In 1987, Hennink was chosen by Dolce & Gabbana to star in the advertising campaign for their Fall/Winter collection. It was the first campaign for the label, and Hennink agreed to do it for free. The campaign was photographed in Sicily by Ferdinando Scianna of Magnum Photos. The photographs from the campaign made such an impression that Hennink came to be seen as an icon of Mediterranean femininity.

In October of that year, Hennink was named "Model of the Year" during the “Oscars de la Mode” in Paris. After which she was given the nickname "the Catwalk Contessa".

In 1993, after the publication of the book “Marpessa, uno sguardo”, by Ferdinando Scianna, Hennink retired from modeling, having also been put off by the arrival of the grunge fashion trend.

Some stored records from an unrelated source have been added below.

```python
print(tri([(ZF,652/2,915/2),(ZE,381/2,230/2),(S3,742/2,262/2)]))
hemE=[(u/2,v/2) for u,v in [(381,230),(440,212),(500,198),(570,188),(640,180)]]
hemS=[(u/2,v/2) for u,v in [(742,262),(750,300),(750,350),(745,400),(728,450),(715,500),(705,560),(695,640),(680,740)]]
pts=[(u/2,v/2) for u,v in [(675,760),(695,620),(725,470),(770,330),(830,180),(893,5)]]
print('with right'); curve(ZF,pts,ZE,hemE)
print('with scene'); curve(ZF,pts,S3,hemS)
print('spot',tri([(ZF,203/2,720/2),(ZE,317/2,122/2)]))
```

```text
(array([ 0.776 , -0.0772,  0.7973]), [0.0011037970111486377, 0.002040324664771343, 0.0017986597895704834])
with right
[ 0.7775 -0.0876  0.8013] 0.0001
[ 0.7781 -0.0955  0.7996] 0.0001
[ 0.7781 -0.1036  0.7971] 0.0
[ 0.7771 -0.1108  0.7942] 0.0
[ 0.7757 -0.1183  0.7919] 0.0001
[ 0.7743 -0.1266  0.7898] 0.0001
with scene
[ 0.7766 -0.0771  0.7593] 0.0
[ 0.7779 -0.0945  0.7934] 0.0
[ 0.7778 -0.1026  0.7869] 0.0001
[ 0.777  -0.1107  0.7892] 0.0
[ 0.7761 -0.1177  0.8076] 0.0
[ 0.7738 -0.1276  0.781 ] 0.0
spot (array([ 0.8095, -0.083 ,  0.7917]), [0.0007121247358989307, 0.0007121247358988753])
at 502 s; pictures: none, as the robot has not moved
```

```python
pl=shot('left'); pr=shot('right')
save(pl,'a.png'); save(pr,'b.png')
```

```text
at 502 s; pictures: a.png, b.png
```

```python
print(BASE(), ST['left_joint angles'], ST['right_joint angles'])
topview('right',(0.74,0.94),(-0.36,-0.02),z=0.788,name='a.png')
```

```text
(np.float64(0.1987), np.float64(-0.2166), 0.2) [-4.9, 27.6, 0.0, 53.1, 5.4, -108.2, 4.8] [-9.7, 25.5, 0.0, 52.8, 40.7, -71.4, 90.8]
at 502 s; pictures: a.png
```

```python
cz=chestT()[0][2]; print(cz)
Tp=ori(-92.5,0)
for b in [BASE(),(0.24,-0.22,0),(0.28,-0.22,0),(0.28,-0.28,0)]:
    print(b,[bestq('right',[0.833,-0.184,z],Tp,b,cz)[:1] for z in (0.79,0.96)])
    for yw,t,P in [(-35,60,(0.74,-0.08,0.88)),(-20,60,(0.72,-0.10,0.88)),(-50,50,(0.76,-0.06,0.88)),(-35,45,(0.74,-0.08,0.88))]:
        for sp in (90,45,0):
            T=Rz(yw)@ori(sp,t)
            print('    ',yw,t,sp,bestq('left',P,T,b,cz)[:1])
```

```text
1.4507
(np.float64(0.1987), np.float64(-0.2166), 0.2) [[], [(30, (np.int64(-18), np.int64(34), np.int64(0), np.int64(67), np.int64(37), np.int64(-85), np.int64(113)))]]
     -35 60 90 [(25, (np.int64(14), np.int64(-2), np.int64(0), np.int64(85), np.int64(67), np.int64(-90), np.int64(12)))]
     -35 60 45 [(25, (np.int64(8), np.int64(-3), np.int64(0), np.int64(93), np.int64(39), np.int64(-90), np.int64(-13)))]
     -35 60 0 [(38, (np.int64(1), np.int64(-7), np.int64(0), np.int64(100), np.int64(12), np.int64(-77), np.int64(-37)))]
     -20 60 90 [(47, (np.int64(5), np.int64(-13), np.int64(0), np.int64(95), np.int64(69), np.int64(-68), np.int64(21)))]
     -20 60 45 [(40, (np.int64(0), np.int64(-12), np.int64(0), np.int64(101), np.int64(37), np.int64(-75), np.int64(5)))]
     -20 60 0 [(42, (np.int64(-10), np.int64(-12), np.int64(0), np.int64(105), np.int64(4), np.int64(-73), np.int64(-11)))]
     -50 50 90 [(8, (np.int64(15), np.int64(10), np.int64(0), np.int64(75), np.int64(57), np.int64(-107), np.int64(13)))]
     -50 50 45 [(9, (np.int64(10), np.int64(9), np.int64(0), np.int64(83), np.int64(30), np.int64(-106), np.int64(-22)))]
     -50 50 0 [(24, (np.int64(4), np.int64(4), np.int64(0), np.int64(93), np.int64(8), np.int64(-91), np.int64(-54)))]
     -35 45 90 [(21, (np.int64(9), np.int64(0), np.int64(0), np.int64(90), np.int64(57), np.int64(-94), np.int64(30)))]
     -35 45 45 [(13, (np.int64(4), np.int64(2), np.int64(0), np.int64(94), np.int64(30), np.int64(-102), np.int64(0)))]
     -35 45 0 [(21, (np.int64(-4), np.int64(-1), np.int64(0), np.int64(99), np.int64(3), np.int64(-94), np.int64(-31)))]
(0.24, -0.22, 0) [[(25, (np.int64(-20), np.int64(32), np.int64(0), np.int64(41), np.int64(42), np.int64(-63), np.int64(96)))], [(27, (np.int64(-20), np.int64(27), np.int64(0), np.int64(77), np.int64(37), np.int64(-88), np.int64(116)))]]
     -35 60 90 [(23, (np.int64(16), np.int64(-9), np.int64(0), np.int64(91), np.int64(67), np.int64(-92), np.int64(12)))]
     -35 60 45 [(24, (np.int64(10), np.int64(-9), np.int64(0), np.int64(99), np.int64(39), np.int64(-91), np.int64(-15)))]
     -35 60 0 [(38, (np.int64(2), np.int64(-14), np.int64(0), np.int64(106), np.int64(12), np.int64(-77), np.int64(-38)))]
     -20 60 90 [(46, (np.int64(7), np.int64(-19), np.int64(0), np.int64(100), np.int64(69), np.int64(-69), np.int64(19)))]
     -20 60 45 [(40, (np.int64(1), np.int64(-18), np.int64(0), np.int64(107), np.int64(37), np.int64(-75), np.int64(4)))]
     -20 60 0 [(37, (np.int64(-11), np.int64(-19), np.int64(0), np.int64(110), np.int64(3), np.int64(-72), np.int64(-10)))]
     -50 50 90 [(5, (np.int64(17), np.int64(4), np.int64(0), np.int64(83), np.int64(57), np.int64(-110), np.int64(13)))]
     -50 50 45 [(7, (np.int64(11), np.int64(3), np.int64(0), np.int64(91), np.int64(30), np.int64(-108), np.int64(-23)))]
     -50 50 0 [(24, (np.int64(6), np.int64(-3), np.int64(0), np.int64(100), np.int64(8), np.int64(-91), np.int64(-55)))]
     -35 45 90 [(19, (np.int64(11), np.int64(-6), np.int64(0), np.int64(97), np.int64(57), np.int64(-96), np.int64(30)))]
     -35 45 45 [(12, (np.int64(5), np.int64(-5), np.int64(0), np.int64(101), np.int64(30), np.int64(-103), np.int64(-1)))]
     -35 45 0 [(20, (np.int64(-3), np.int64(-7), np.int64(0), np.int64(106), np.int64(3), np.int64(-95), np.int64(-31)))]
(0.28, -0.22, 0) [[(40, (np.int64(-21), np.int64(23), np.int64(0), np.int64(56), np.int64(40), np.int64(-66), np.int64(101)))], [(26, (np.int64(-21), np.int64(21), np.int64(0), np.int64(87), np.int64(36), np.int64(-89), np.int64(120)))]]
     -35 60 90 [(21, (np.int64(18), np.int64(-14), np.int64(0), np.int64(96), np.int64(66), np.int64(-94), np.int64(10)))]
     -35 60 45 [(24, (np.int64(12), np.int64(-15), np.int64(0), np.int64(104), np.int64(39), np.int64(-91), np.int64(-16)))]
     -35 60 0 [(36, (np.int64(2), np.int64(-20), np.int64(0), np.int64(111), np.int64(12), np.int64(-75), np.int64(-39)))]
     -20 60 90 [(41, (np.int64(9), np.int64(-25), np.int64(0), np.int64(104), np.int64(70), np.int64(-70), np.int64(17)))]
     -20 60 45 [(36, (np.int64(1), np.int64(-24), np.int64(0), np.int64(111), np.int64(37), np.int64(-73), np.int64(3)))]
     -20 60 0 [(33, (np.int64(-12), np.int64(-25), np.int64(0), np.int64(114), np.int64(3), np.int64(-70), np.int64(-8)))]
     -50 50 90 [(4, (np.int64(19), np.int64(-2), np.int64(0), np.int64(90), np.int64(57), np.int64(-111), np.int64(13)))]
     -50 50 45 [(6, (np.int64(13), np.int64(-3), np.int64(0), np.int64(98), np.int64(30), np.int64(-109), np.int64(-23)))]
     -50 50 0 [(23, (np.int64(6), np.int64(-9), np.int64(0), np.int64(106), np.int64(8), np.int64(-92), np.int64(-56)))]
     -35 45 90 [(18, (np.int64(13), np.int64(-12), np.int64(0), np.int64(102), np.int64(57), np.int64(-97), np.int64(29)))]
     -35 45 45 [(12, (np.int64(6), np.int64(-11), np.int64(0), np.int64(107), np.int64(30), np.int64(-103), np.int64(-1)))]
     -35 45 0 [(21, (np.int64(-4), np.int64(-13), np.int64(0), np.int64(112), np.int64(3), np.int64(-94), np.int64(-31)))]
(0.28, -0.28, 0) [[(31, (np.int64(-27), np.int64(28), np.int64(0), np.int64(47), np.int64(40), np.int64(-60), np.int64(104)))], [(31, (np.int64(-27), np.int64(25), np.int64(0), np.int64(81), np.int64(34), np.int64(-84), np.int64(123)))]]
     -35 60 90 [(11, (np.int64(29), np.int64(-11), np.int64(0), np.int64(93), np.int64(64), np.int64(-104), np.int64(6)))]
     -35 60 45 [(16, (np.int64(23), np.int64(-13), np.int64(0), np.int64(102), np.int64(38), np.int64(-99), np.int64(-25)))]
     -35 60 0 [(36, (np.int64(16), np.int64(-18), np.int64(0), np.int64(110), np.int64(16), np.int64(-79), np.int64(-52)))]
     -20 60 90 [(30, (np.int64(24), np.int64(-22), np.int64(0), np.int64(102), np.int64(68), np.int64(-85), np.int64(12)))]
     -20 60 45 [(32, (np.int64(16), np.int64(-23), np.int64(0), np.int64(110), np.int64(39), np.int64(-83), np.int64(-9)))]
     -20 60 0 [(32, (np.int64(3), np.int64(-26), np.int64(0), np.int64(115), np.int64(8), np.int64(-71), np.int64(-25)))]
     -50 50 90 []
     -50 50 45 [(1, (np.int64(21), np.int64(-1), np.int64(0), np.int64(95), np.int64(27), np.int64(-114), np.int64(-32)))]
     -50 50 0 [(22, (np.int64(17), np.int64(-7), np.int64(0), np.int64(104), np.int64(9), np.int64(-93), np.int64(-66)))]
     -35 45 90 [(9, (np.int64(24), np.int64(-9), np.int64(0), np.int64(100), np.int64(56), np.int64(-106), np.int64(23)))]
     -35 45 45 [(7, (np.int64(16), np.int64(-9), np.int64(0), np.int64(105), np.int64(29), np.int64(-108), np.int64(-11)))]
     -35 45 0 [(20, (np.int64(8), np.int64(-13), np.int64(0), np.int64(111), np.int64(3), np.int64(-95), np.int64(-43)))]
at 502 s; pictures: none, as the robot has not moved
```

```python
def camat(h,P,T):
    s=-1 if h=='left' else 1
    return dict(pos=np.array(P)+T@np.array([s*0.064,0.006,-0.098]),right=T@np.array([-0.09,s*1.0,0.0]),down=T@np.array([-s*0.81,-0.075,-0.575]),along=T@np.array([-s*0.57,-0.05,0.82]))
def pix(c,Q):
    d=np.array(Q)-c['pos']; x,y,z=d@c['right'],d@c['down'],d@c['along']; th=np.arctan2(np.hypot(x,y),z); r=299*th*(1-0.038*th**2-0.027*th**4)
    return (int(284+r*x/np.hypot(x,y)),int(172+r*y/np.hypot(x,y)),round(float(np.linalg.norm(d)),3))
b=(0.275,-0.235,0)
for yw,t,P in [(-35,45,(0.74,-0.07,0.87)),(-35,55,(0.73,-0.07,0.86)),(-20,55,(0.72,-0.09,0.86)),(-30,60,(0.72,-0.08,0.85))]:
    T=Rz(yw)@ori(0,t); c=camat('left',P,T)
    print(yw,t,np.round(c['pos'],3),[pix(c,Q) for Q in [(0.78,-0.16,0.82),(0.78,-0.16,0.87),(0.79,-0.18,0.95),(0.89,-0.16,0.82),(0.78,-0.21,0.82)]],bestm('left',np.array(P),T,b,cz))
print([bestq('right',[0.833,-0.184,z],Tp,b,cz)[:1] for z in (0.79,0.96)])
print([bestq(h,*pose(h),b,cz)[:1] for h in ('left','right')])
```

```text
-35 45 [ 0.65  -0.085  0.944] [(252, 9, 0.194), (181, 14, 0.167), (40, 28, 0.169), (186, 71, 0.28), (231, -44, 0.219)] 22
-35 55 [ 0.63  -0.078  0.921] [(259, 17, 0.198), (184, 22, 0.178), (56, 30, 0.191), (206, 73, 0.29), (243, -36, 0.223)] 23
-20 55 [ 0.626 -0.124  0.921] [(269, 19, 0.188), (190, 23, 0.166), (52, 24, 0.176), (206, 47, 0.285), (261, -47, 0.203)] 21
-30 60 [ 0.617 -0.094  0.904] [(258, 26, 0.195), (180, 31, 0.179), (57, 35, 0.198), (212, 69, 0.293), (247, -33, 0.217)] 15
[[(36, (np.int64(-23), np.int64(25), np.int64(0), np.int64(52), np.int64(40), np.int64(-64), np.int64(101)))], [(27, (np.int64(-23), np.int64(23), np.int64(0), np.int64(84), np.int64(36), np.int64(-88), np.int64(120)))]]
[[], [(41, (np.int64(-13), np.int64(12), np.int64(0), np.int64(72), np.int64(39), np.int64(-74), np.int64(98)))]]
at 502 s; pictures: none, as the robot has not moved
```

Upon her retirement, she moved to Ibiza, Spain, where she began a career as an interior decorator. She made a return to the fashion runways in 2004, where she closed the Fall/Winter show for designer Antonio Marras. In January 2011, Hennink was chosen to walk in a special fashion show held by designer Alberta Ferretti in Florence, Italy. Then, in May 2011, she walked in the "Fashion for Relief" benefit show in Cannes, France. The following year, Dolce & Gabbana launched a line of made-to-measure clothing called "Alta Moda", and chose Hennink as the global ambassador for that line.

== Personal life ==
Marpessa Hennink speaks six languages. In her spare time, she enjoys interior decorating and photography. She considers Inès de La Fressange, Diana Vreeland, and Madeleine Castaing as her style icons. In 2005, Marpessa gave birth to a daughter named Ariel.

In 2021, she was one of the guests at Lady Kitty Spencer's wedding.